Opinión | EL PASEANTE

Animales por las calles

Existen accidentes íntimos a los que uno nunca se puede sustraer por más que quiera. En 1919, durante una estancia en Sevilla Casinos Assens invitó a Borges a un espectáculo flamenco, casi un acto de marginalidad propio de la vanguardia contra-cultural de aquellos entonces. Al finalizar, Cansinos le preguntó su opinión sobre el espectáculo. «Demasiado popular para mí», contestó. Nunca volvieron a hablar de ello

Jorge Luis Borges siempre mantuvo una relación compleja con esos apartados culturales ibéricos que todo hispanoamericano, bolivariano o españolista, alberga dentro de sí. De igual modo que todo español, por celta, moro o guanche que considere su ascendente fundamental, revela al romano que lo habita apenas el sol surge en el horizonte. Existen accidentes íntimos a los que uno nunca se puede sustraer por más que quiera. En 1919, durante una estancia en Sevilla Casinos Assens invitó a Borges a un espectáculo flamenco, casi un acto de marginalidad propio de la vanguardia contra-cultural de aquellos entonces. Al finalizar, Cansinos le preguntó su opinión sobre el espectáculo. «Demasiado popular para mí», contestó. Nunca volvieron a hablar de ello. No me resisto a desviarme para rememorar aquel día en que un joven poeta entregó un manuscrito a Don Jorge que, delante de él, comenzó a, no sé si, hojear u ojear. Tras varios minutos sumidos en un silencio incómodo, el poeta novel confesó, modesto, que tal vez algunos poemas no fueran buenos. «Sí, tuve pobre fortuna» concluyó Don Jorge Luis, siempre tan prendado por ese tipo de respuestas dulces pero tajantes, producto de su idealización de las formas corteses británicas que con tanta facilidad se diluyen en el pub cuando el hielo suena en el fondo del segundo gin-tonic, como bien sabemos los habitantes de estas costas. Cualquier personalidad exhibe sus aristas y múltiples facetas apenas sea estudiada con un poquito de detalle. Durante una entrevista, el ya muy mayor Borges se removió sobre su butaca cuando le preguntaron sus consideraciones acerca de la tauromaquia. Resumo: una crueldad en la que el torero, bien instruido y entrenado en una serie de estrategias y engaños, se enfrenta al instinto de un animal que, indefenso frente a tal despliegue de maniobras producto del ingenio humano, no tiene otra opción que la de sucumbir. Una actividad a la que el escritor no le hallaba ninguna honestidad por más que se adorne con oropeles y protocolos e, incluso, además, por eso mismo.

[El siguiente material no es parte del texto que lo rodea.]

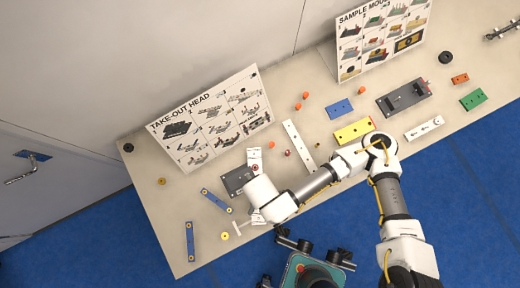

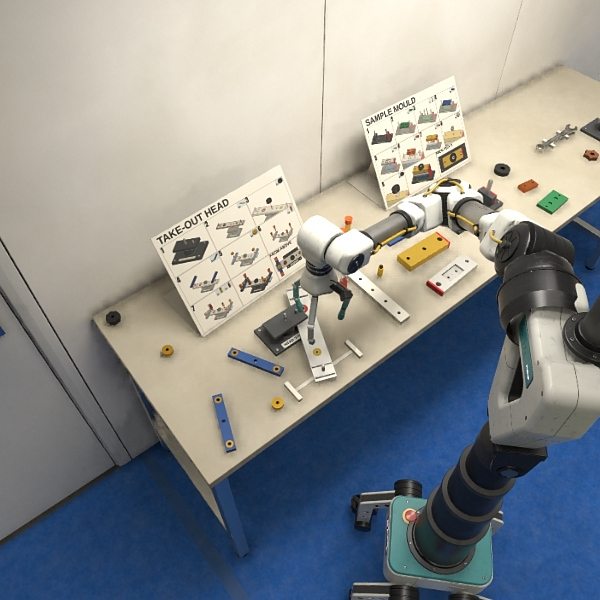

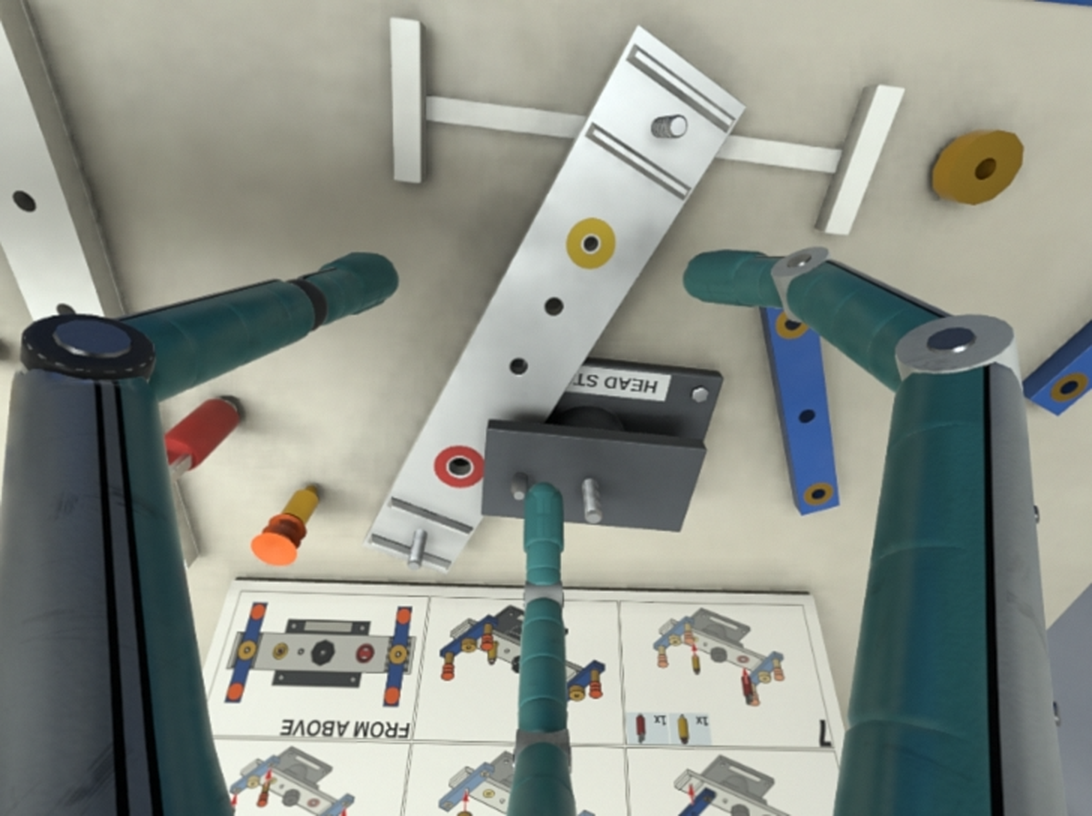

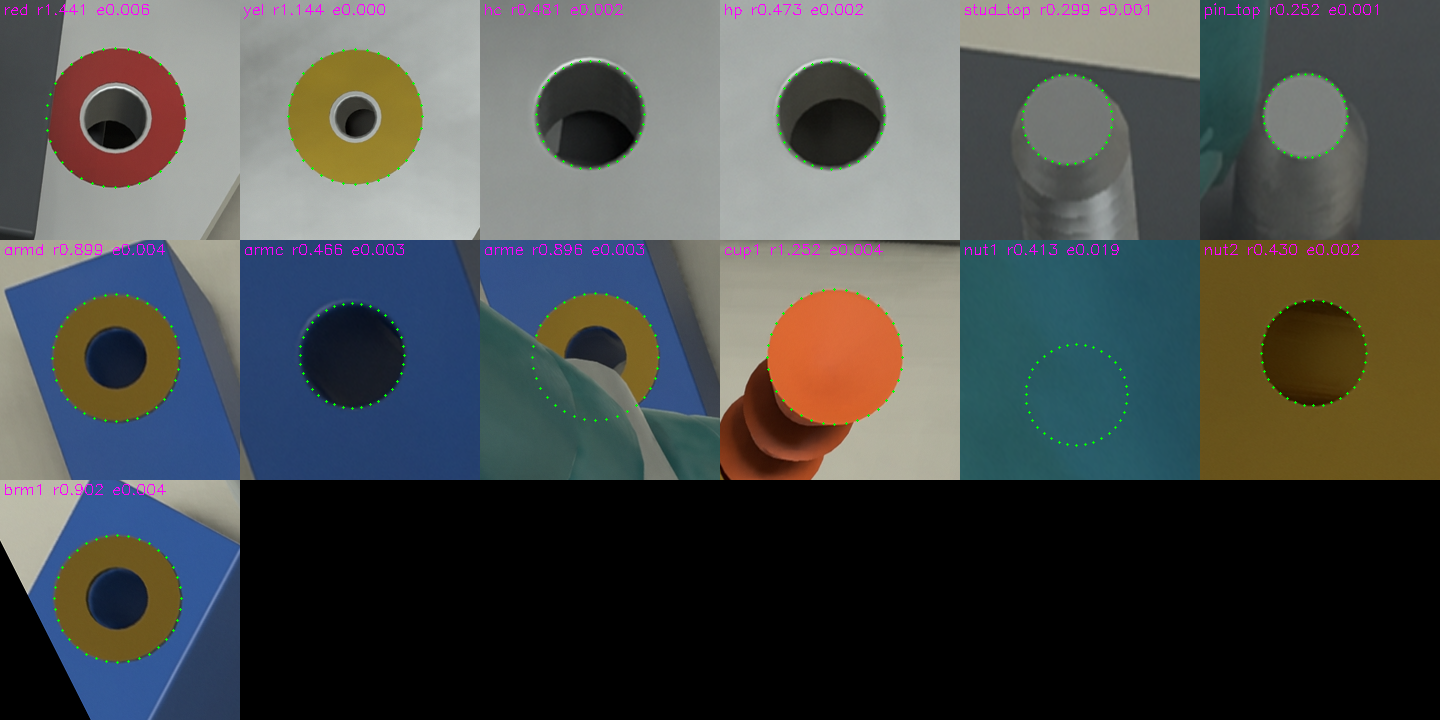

Cada quien cobija un yo íntimo que hereda, saben los dioses desde dónde y desde quiénes, y otro que cultiva y que exhibe ante el escaparate nuestro de cada día y que lo define frente a los demás. Como especie no sé muy bien con qué caras quedarme, si con esa que, en colectivo, exhibimos como Señor Hyde (el oculto) o con esa del doctor Jekyll que se pasea con la frente alta entre el júbilo de los bares diurnos. Fue esta gran bifurcación de caracteres la que inspiró a Cervantes el inicio de su Quijote. Así, por ejemplo, mientras una empresa intenta clonar mamuts, el Ayuntamiento de Málaga recibe ofertas de asociaciones de cazadores para matar unos jabalís que el propio ayuntamiento ha decidido ejecutar mediante arqueros; tales prácticas parecen piadosas, ecológicas y hasta habrá quien en su imaginación le otorgue a este uso de las flechas una nobleza épica con resabios de mitología clásica, o semejante a la de las llamadas artes taurinas. Personalmente, sólo puedo aplicar a este tipo de matanzas los argumentos con los que Borges calificó el toreo, llámense batidas, monterías o cualquier otro eufemismo. Cualquier especie representa un problema cuando nosotros, los supuestos racionales, hemos pervertido su relación con la naturaleza. Si no se hubiera exterminado al lobo, ni al lince, ni a las águilas, ni a los halcones, ni a los zorros, si no se hubiera consentido la introducción de jabalíes para que los socios de los cotos pudieran disfrutar disparando a un ser vivo por el simple gusto de hacerlo, sentados en su puesto de vigilancia, pertrechados con una máquina que impide cualquier defensa del animal, esto es, si no albergáramos esa parte tan cruel y depredadora sin sentido dentro de nosotros, no habría que organizar unos episodios tan irracionales y sanguinolentos como estos para la matanza de unos mamíferos, peligro en nuestro asfalto, igual que nosotros en sus campos y bosques.